In May, 1767, when this sharer of humble fortune lay down to rest, the Stamp Act had been repealed but fourteen months. The eyes of the world were upon Pitt and Burke and Townshend—and Franklin whose memorable examination before the House of Commons was then circulating as a news pamphlet. The social gossip of the day—as Lady Sarah Lennox’s wit recounts—had no more recognition of the villagers than George the Fourth.

But American sinews and muscles such as these hidden on the Litchfield Hills were growing in daily strength by helpful, human exercise, and their “well-lined braine” was reasoning upon the Declaratory Act that “Parliament had power to bind the colonies in all cases whatsoever.”

Another stone a few paces away has quite another story:

“Here lies the body of Mr. Stephen Kelsey, who

died April 2, 1745, in ye 71 year of his age

as you are so was we

as we are you must be”

The peculiarities of this inscription were doubtless the stone-cutter’s; and peradventure it was in the following way that the rhymes—already centuries old in 1745 when Stephen Kelsey died—came to be upon his headstone.

The carver of the memorial was undeniably a neighbor and fellow-husbandman to the children of Mr. Stephen Kelsey. Money-earning opportunities were narrow and silver hard to come by in the pioneering of the Litchfield Hills, and only after scrupulous saving had the Kelsey family the cost of the headstone at last in hand. It was then that they met to consider an epitaph.

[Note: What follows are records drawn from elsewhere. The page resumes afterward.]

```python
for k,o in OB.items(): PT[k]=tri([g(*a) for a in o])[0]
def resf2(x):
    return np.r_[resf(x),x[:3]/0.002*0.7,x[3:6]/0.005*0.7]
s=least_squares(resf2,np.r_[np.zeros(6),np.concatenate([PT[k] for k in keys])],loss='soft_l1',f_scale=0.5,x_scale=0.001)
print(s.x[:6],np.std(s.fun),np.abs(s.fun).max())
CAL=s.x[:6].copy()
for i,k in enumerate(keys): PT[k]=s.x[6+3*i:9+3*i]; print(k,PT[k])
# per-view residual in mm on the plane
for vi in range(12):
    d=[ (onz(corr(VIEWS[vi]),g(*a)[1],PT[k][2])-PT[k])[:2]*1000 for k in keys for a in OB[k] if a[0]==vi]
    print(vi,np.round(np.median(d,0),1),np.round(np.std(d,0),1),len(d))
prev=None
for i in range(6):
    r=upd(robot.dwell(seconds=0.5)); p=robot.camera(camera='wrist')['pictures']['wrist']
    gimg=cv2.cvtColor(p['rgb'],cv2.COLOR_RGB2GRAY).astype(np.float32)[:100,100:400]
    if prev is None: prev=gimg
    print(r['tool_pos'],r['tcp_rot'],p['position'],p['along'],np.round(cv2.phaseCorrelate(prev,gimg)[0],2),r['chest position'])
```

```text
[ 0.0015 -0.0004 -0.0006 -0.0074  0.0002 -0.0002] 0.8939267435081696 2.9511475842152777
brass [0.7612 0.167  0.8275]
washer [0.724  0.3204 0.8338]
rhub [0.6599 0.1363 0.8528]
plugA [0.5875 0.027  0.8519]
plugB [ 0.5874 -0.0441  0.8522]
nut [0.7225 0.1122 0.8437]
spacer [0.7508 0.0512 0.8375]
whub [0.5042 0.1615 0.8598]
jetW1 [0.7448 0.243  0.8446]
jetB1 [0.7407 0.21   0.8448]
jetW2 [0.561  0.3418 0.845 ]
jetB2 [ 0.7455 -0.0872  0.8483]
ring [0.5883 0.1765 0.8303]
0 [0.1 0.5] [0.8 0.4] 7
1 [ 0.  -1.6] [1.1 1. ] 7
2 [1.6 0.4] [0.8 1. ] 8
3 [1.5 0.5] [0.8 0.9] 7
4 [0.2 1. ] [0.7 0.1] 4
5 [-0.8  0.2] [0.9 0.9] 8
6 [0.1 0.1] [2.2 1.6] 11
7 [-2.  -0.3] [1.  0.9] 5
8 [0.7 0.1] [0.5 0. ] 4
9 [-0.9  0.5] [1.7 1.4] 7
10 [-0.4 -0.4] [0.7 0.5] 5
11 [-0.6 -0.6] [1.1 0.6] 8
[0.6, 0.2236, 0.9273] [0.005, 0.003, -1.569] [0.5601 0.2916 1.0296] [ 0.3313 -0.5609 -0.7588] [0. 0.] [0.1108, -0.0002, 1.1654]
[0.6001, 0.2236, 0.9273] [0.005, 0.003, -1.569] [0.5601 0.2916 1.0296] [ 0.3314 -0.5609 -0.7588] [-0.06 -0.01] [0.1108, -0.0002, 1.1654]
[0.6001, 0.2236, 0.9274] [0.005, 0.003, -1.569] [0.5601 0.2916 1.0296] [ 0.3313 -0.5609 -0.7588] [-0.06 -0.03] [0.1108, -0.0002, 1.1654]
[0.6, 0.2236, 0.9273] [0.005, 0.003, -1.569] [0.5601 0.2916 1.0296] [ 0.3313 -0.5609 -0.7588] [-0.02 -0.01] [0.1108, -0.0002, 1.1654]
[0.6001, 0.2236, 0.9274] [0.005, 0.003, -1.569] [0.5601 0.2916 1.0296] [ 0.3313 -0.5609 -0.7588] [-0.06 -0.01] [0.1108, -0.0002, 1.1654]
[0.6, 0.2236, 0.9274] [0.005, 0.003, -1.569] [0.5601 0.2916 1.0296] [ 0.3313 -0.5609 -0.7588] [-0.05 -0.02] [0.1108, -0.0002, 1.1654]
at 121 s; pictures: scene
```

Their neighbor bespoken to work the stone was at the meeting, and to open the way and clear his memory he scratched the date of death upon a tablet or shingle his own hand had riven.

“Friend Stephen’s death,” he began, “calleth to mind a verse often sculptured in the old church-yard in Leicestershire, a verse satisfying the soul with the vanity of this life, and turning our eyes to the call from God which is to come. It toucheth not the vexations of the world which it were vain to deny are ever present. You carry it in your memory mayhap, Mistress Remembrance?” the stone-master interrupting himself asked, suddenly appealing to a sister of Master Kelsey.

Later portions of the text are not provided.